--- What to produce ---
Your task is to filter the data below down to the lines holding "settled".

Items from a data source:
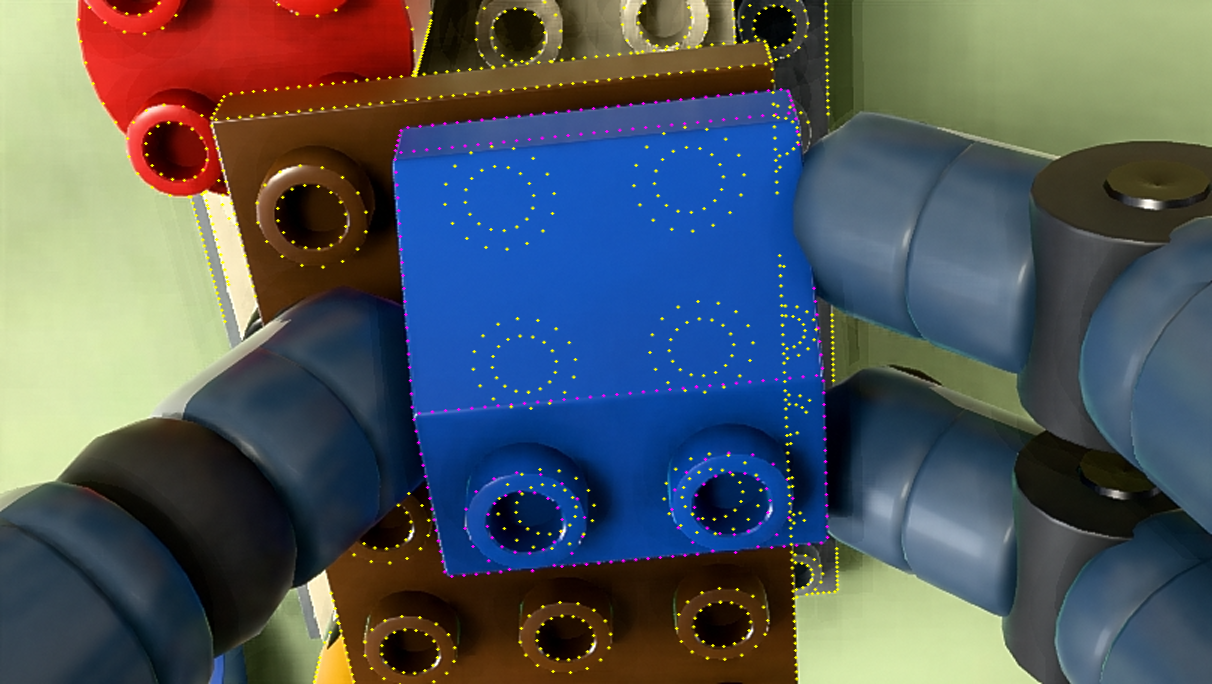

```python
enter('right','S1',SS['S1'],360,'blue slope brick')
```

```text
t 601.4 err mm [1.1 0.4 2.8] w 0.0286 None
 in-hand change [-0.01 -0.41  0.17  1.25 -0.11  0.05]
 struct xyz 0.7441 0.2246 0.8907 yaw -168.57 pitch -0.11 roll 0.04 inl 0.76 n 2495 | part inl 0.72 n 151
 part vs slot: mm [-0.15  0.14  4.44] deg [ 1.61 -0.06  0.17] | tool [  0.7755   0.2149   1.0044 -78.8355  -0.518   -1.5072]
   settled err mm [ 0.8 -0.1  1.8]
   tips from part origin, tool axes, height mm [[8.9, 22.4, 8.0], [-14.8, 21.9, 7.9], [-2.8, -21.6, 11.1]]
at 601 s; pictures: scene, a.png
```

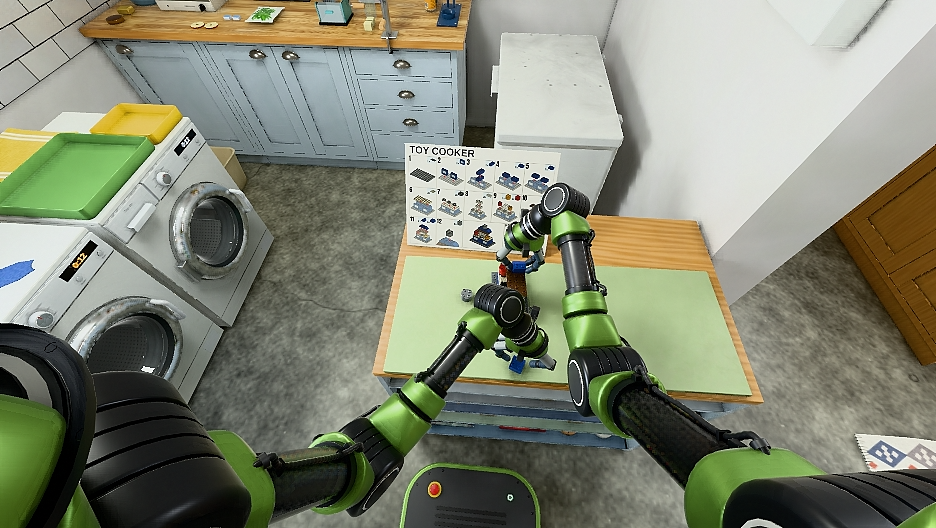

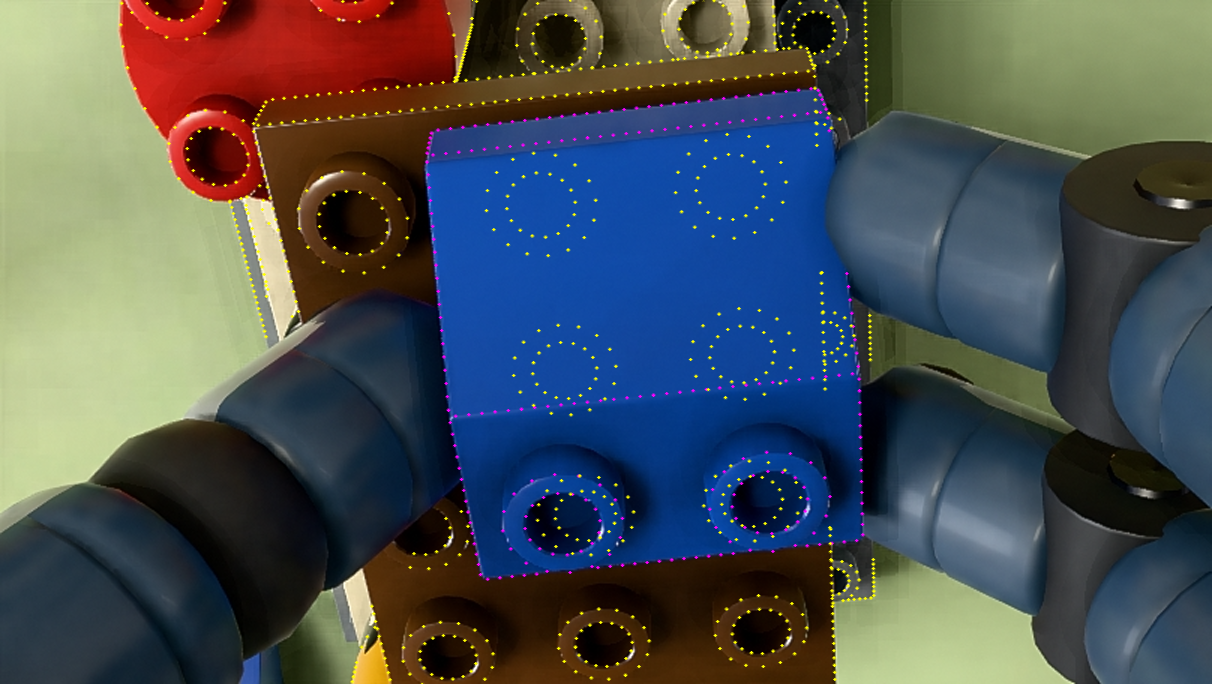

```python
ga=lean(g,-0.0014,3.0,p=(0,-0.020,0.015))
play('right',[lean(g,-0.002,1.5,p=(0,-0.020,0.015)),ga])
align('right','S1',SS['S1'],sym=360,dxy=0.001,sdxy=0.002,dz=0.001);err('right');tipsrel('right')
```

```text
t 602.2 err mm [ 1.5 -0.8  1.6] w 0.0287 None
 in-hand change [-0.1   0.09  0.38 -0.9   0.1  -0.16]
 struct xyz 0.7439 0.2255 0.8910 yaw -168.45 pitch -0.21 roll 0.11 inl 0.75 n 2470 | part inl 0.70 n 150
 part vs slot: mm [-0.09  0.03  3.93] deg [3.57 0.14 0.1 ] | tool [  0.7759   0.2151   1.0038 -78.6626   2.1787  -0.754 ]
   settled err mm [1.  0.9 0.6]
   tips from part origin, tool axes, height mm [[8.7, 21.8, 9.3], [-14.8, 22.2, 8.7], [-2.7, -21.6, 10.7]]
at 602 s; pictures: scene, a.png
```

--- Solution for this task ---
   settled err mm [ 0.8 -0.1  1.8]
   settled err mm [1.  0.9 0.6]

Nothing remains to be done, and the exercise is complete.